The rapid buildout of AI data centers is drawing trillions in infrastructure investment, but it is facing growing pushback over electricity costs, water use, noise and transparency. Michigan AG Dana Nessel is challenging approval of a major project near Ann Arbor, highlighting potential ratepayer costs and contract disclosure issues. DigitalBridge says the industry must work more closely with local communities to sustain the expansion.
The market is still treating AI infrastructure as a secular capex winner, but the first-order enthusiasm is now running into a classic regulated-utility problem: the upside accrues to developers and equipment vendors, while the downside can migrate to captive local ratepayers if load growth disappoints. That asymmetry raises the probability of slower permitting, more onerous interconnection terms, and contract disclosure requirements, all of which stretch project IRRs and can delay revenue recognition by quarters to years. For DBRG, that means the equity story increasingly depends on financing and entitlement execution rather than just demand for compute real estate.

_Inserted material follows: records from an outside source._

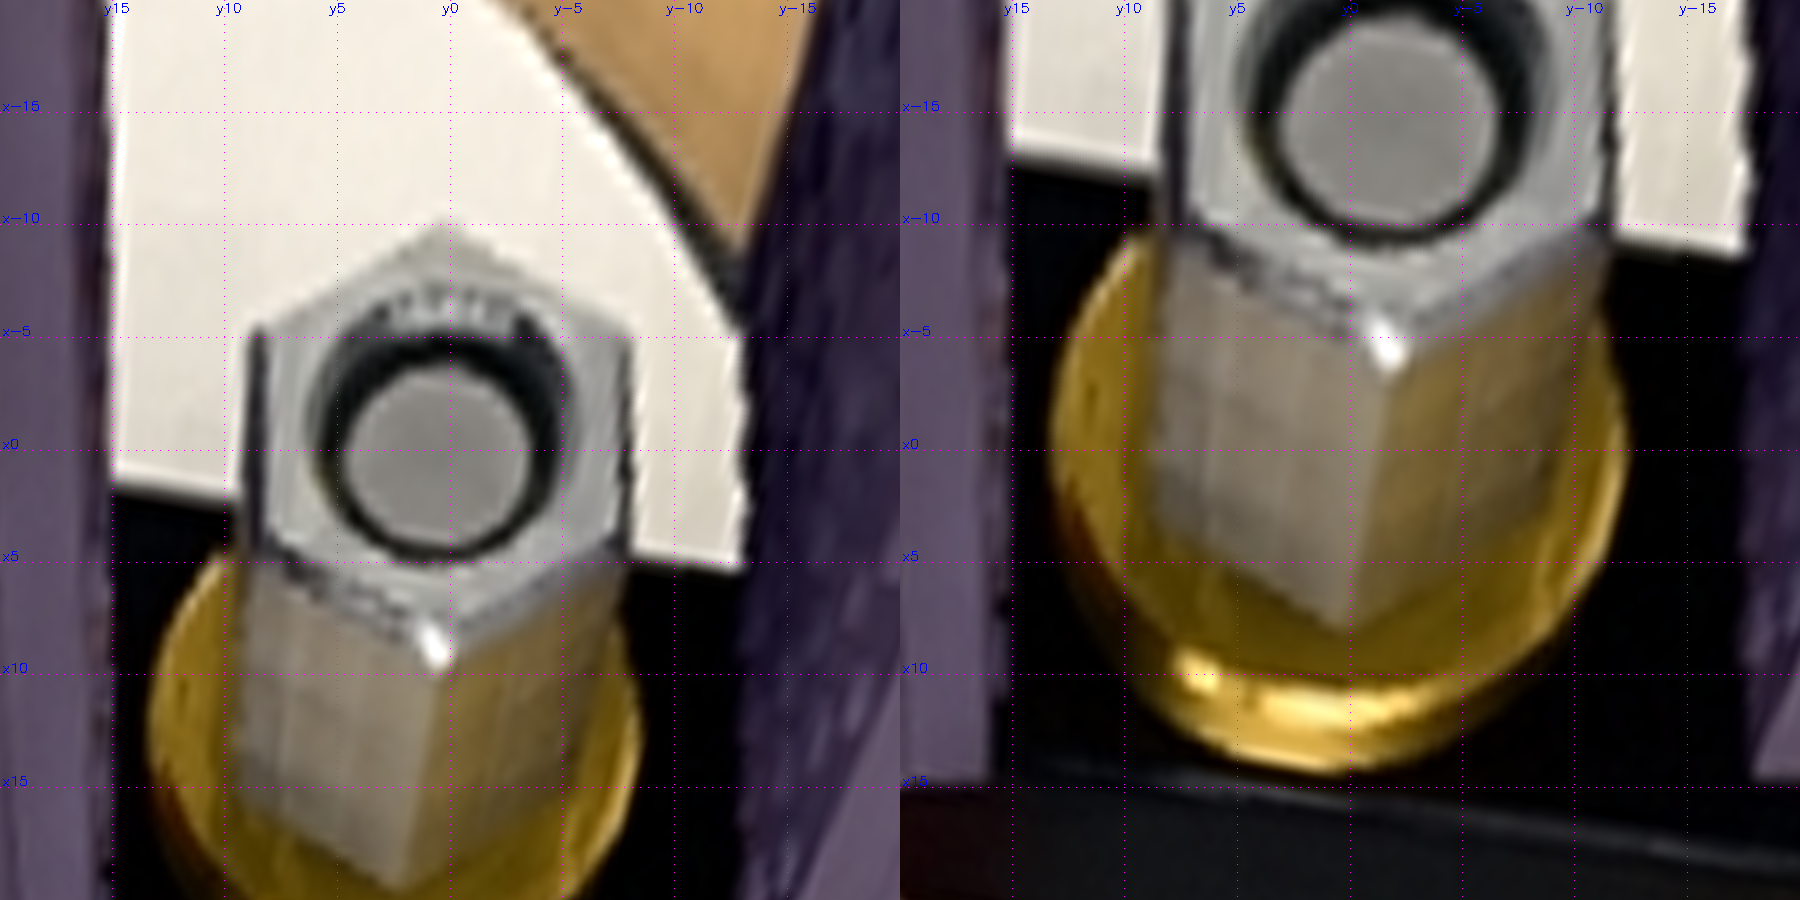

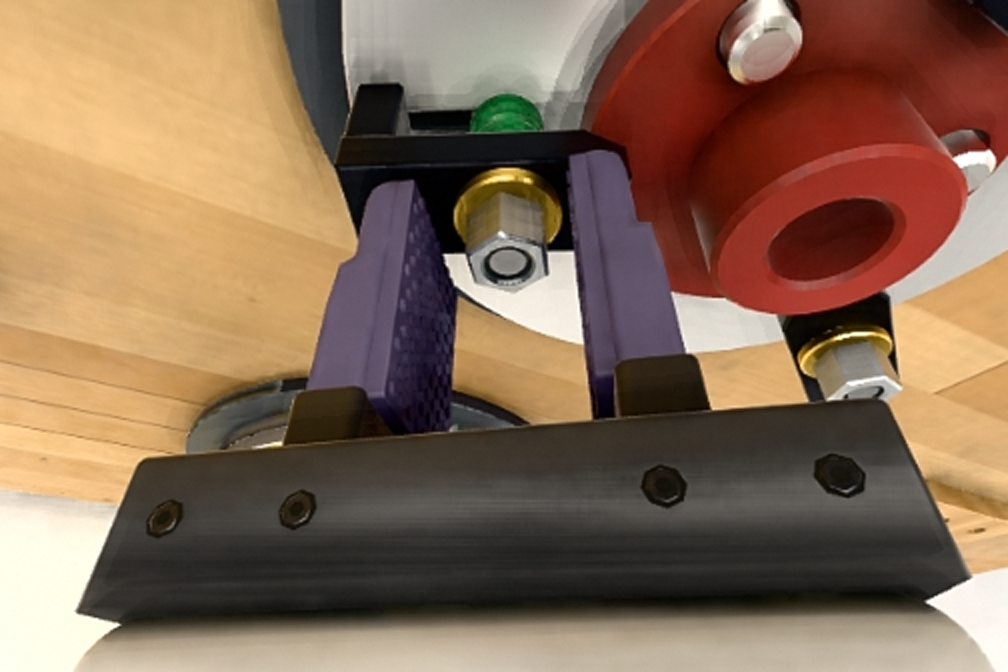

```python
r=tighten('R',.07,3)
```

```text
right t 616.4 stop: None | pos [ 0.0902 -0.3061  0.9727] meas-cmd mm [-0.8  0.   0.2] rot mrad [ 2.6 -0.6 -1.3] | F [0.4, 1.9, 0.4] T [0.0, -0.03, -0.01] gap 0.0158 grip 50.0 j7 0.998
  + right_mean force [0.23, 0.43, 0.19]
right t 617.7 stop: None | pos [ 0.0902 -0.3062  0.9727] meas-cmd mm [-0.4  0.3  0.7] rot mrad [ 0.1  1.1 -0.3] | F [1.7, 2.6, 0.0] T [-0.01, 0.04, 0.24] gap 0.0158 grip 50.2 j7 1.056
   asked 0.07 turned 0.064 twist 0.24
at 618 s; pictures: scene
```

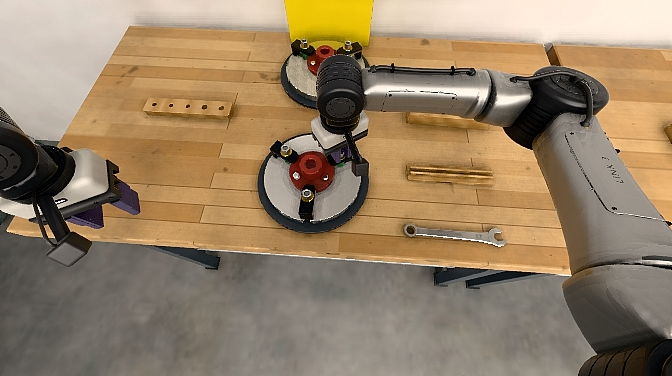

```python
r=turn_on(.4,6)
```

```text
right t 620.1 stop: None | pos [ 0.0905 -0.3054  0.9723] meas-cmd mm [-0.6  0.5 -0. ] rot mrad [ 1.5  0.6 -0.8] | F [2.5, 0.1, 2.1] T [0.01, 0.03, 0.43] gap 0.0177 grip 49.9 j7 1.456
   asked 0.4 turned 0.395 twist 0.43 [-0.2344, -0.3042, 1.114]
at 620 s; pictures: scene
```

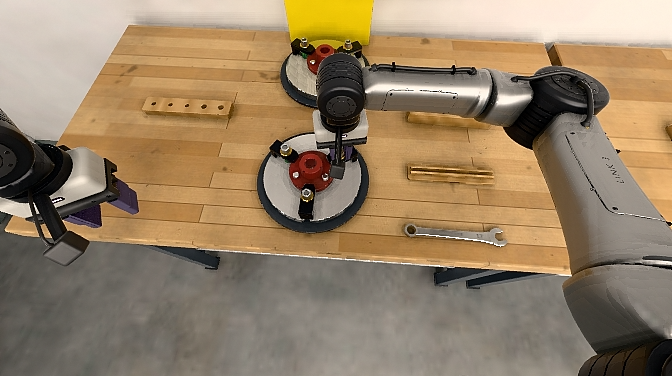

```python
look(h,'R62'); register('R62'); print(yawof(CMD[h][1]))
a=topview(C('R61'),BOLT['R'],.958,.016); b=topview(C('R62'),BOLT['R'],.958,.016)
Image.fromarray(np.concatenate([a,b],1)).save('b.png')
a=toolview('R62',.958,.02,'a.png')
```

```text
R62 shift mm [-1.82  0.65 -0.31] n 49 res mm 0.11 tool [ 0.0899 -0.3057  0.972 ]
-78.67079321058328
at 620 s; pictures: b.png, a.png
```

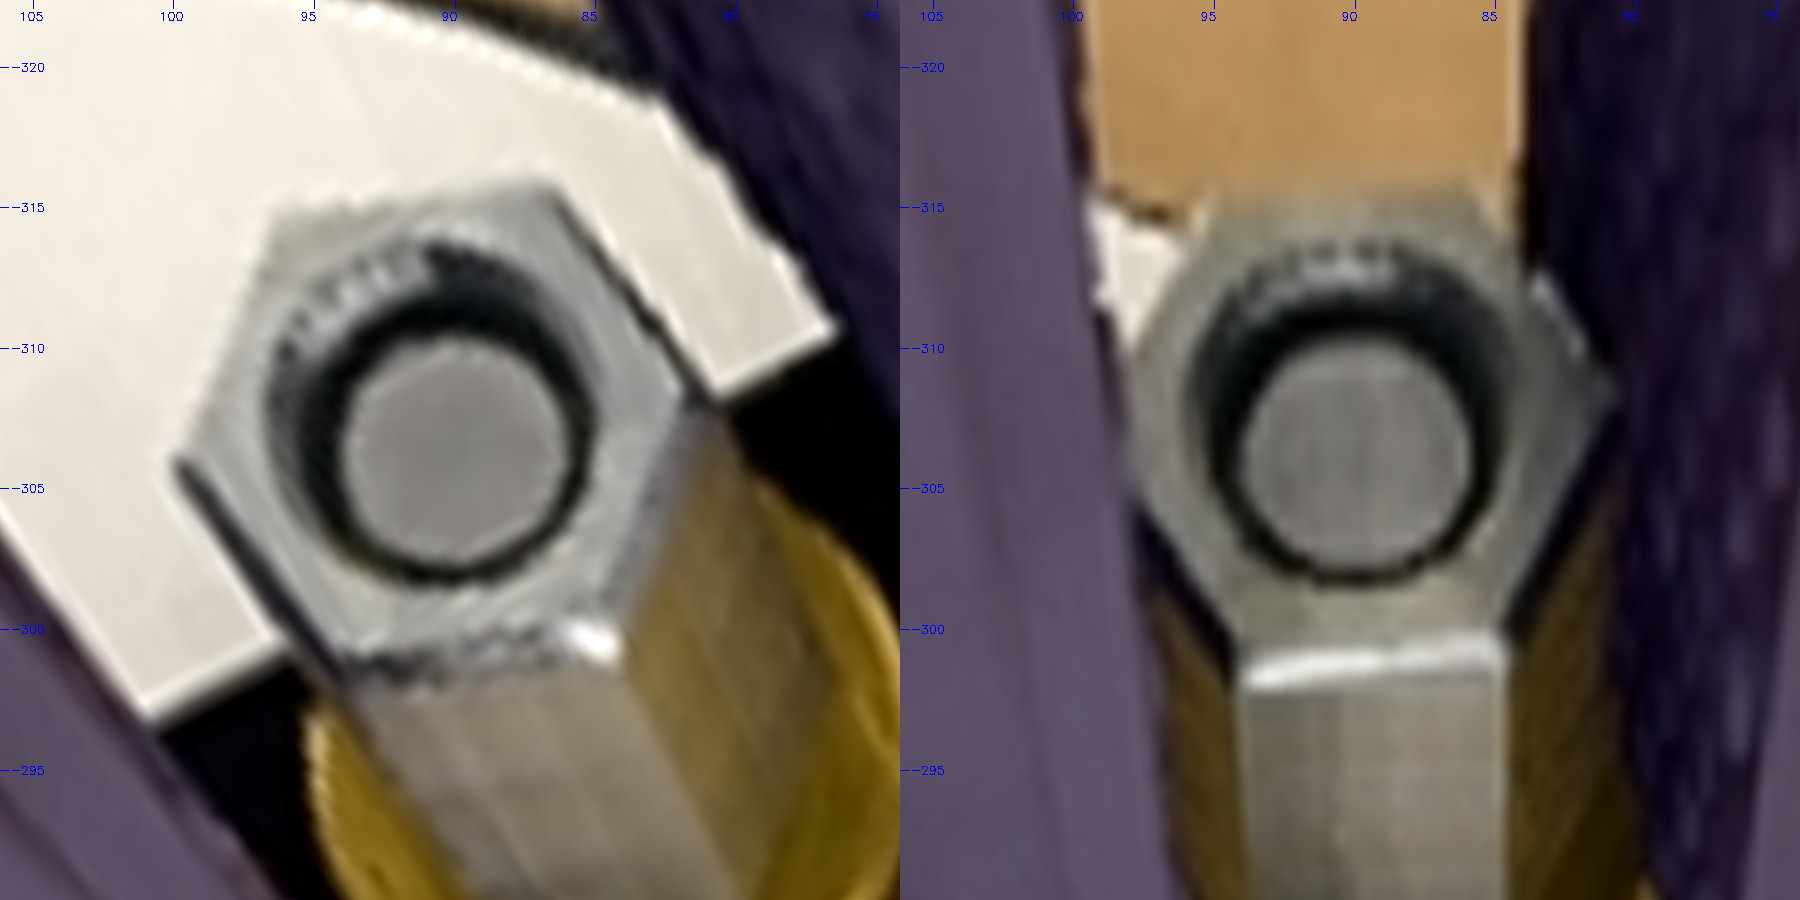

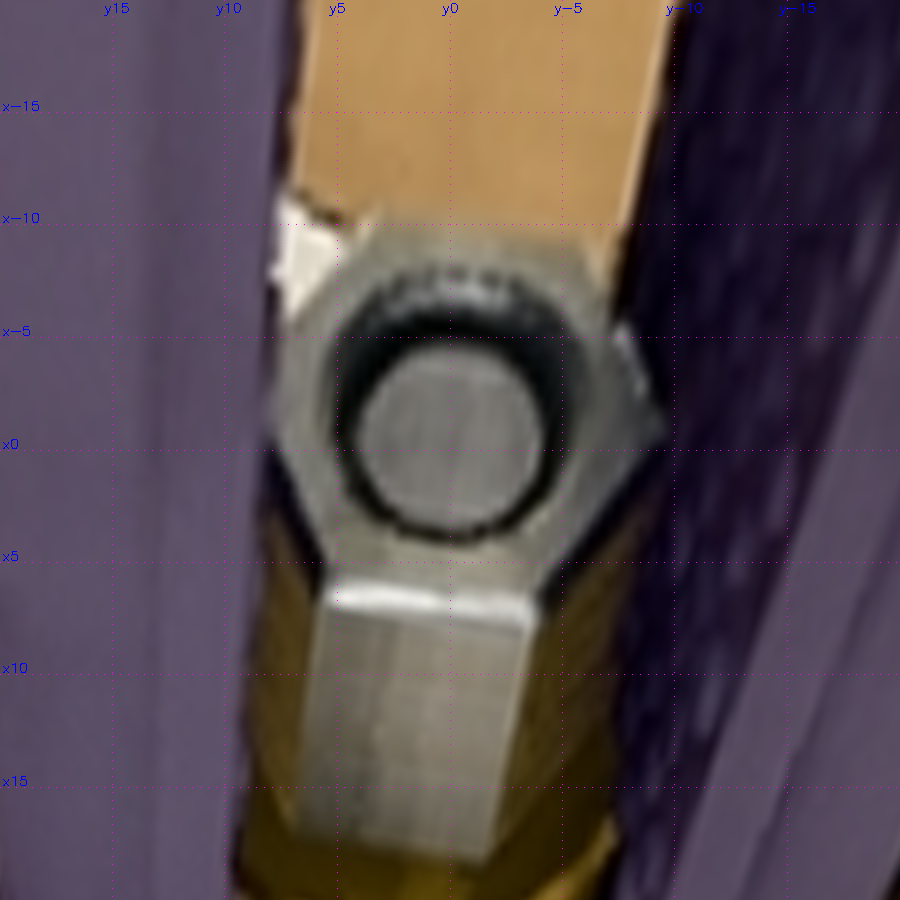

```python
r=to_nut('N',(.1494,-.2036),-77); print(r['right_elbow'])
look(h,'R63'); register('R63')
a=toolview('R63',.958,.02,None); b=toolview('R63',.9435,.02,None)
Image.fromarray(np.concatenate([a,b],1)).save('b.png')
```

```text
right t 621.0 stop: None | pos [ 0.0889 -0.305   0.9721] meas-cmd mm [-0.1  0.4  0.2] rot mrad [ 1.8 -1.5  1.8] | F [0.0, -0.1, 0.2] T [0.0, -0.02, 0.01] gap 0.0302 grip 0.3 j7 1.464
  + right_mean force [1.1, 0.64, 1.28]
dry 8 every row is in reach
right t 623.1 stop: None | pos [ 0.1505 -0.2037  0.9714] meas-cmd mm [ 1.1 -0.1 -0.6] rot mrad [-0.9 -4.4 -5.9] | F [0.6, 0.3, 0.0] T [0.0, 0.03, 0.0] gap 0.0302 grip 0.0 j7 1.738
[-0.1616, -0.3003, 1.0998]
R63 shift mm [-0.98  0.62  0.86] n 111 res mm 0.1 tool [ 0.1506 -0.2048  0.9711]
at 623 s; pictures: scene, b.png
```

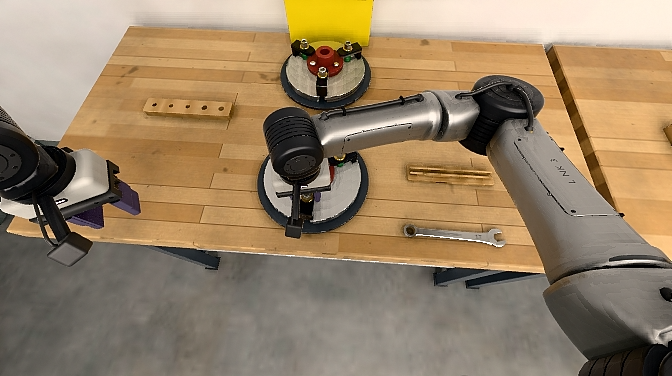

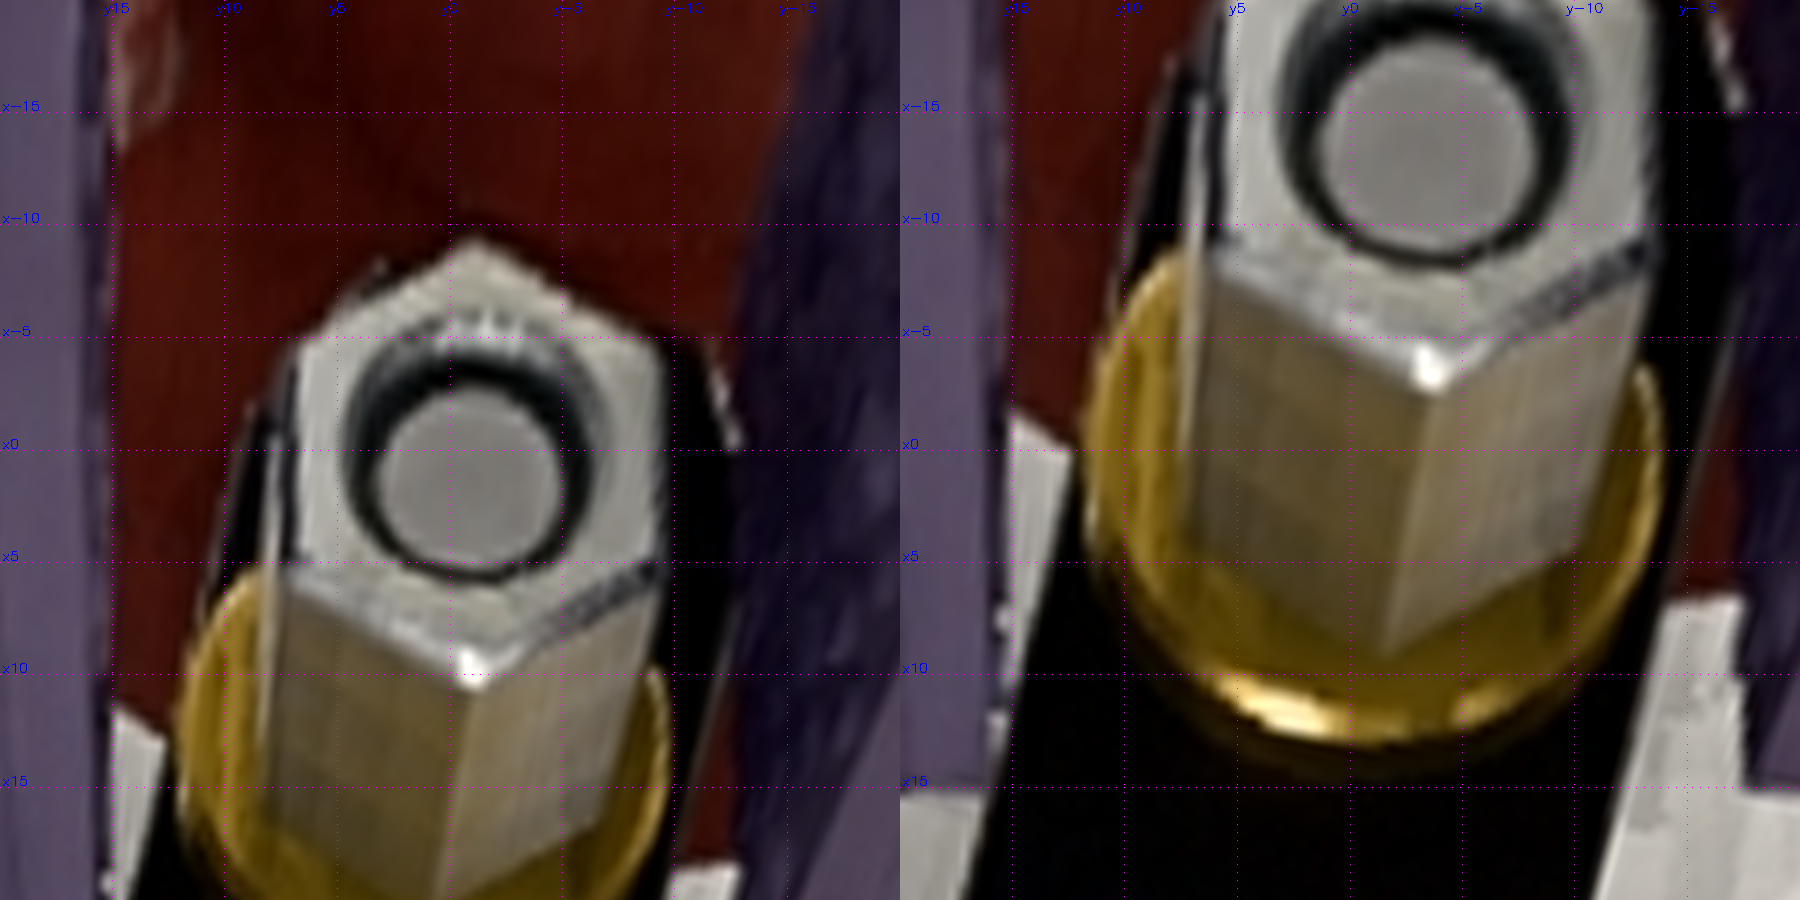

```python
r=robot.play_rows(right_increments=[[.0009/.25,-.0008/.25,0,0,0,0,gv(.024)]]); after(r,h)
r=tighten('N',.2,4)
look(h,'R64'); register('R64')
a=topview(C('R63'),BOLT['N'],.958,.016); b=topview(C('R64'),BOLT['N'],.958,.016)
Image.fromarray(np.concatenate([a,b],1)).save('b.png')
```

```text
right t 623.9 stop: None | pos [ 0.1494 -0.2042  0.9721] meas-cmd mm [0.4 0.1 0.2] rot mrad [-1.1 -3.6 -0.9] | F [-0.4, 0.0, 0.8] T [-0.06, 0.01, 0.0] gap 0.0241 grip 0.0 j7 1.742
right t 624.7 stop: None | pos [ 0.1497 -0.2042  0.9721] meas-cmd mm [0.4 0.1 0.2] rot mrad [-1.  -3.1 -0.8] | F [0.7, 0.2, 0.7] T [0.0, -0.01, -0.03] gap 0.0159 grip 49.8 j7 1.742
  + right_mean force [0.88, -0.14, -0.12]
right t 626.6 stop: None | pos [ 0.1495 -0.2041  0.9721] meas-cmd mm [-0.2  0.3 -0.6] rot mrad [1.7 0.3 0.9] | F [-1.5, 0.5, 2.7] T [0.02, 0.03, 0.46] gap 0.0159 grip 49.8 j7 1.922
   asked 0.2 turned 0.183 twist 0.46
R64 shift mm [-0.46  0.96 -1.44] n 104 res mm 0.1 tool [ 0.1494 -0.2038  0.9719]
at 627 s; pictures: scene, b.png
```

Second-order beneficiaries are likely to be the picks-and-shovels with diversified exposure and pricing power: grid equipment, power transmission, gas peakers, and water/reuse vendors. If communities force data-center operators to internalize power and water costs, marginal projects become less attractive and hyperscalers will favor locations with existing generation, brownfield assets, or behind-the-meter solutions. That should compress the universe of viable sites and concentrate wins among operators with local political capital and balance-sheet flexibility.
The key risk is not demand collapsing overnight; it is a long-duration repricing of the growth curve as local pushback compounds into regulatory friction. Over 3-12 months, that can show up as slower lease-up, higher project cap rates, and more expensive debt for infrastructure platforms exposed to speculative AI demand. The contrarian point is that backlash may actually improve the sector’s economics by culling weak projects and protecting pricing for scarce, permitted capacity — but only for the best-connected owners; everyone else faces a higher cost of capital.